There are a few ways of talking back to your inner critic to make the voice quieter and therefore improve your self-esteem:

Choose a mantra: Come up with a line that you say to yourself every time you hear your inner critic begin to speak. You can say: “Get off my back,” “Stop,” or any other line that will effectively subvert the inner critic’s method. If you repeat the mantra whenever you hear the critic’s voice, the attacks will greatly diminish.

Asking the price: Figure out what listening to your inner critic has cost you. Perhaps you have not tried to lose weight or not applied for a position that would have been perfect for you. When you hear the critic’s voice, respond by saying, “I can’t afford this, you’ve cost me…”

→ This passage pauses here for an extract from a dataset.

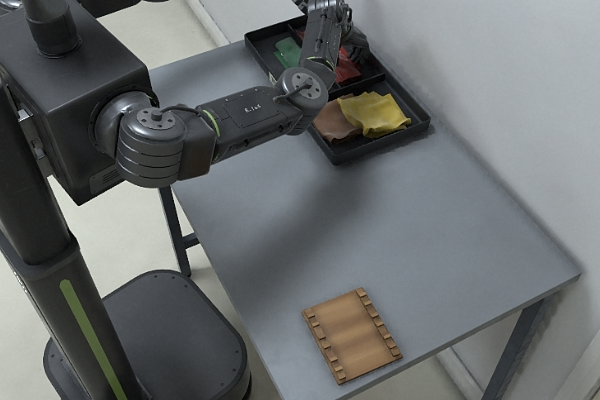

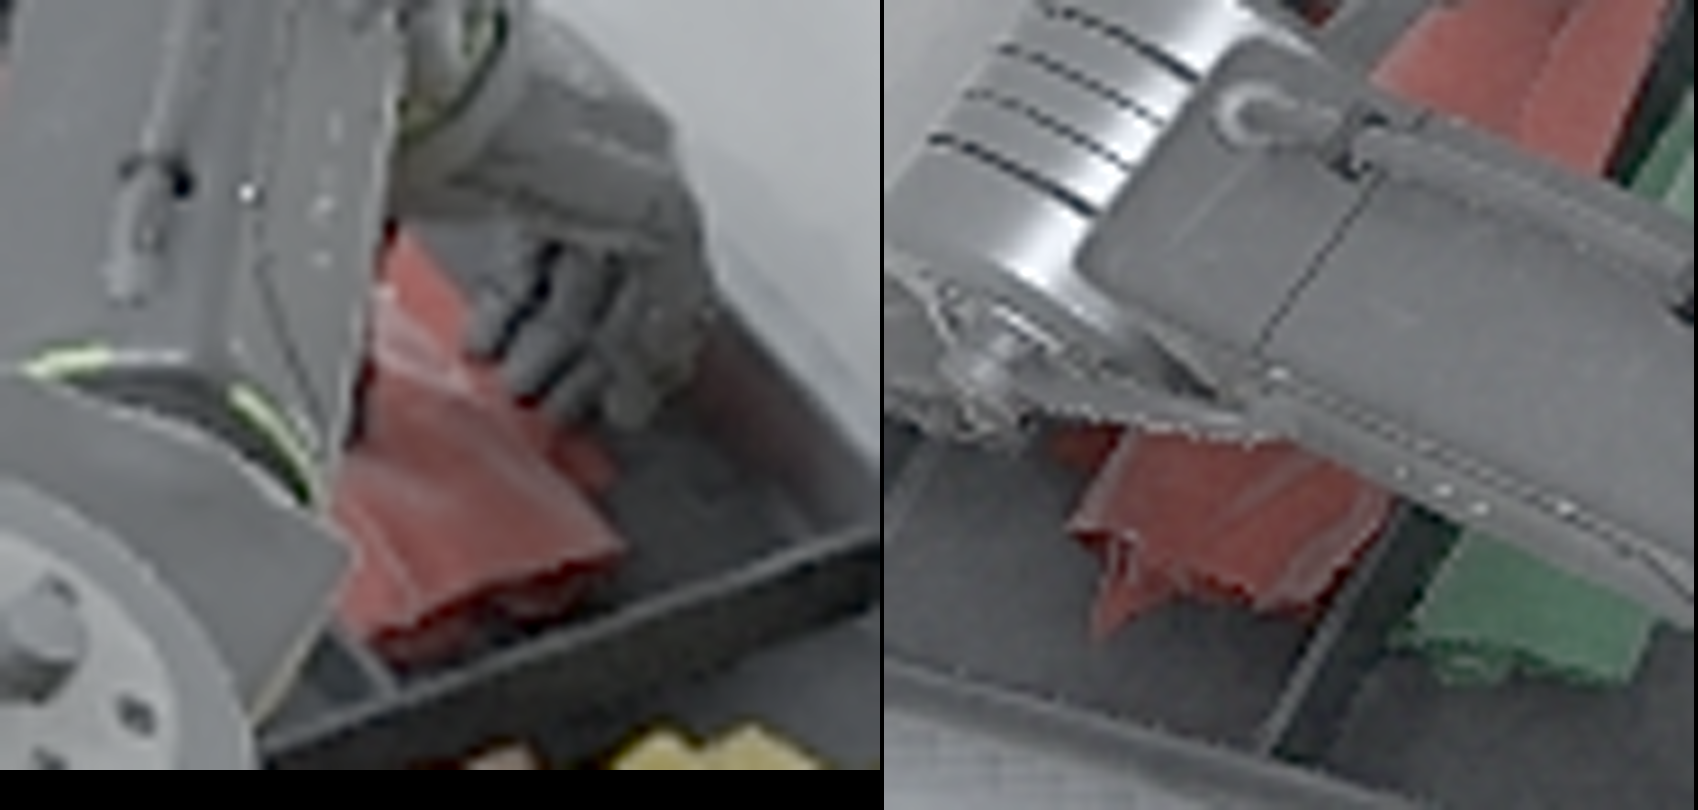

Affirmation of worth: This is the hardest form of defense against your inner critic – but is perhaps the most effective. Think about all of the elements of yourself that you like. If you can’t come up with a comprehensive list, use a simple affirmation such as, “Why do I hurt myself? I am trying my best.”

Respond to your critic by stating your positive affirmation. Thereby, rebuilding your sense of worth.

 

Shidduch Coaching and Emotional Intelligence

Clearly, emotional intelligence is integral to creating and maintaining long lasting relationships with others. What relationship should be longer lasting than marriage? That is why I always recommend that young adults work to raise their EQ, not only will they more easily find their bashert, but their lives will be fuller and happier in the process.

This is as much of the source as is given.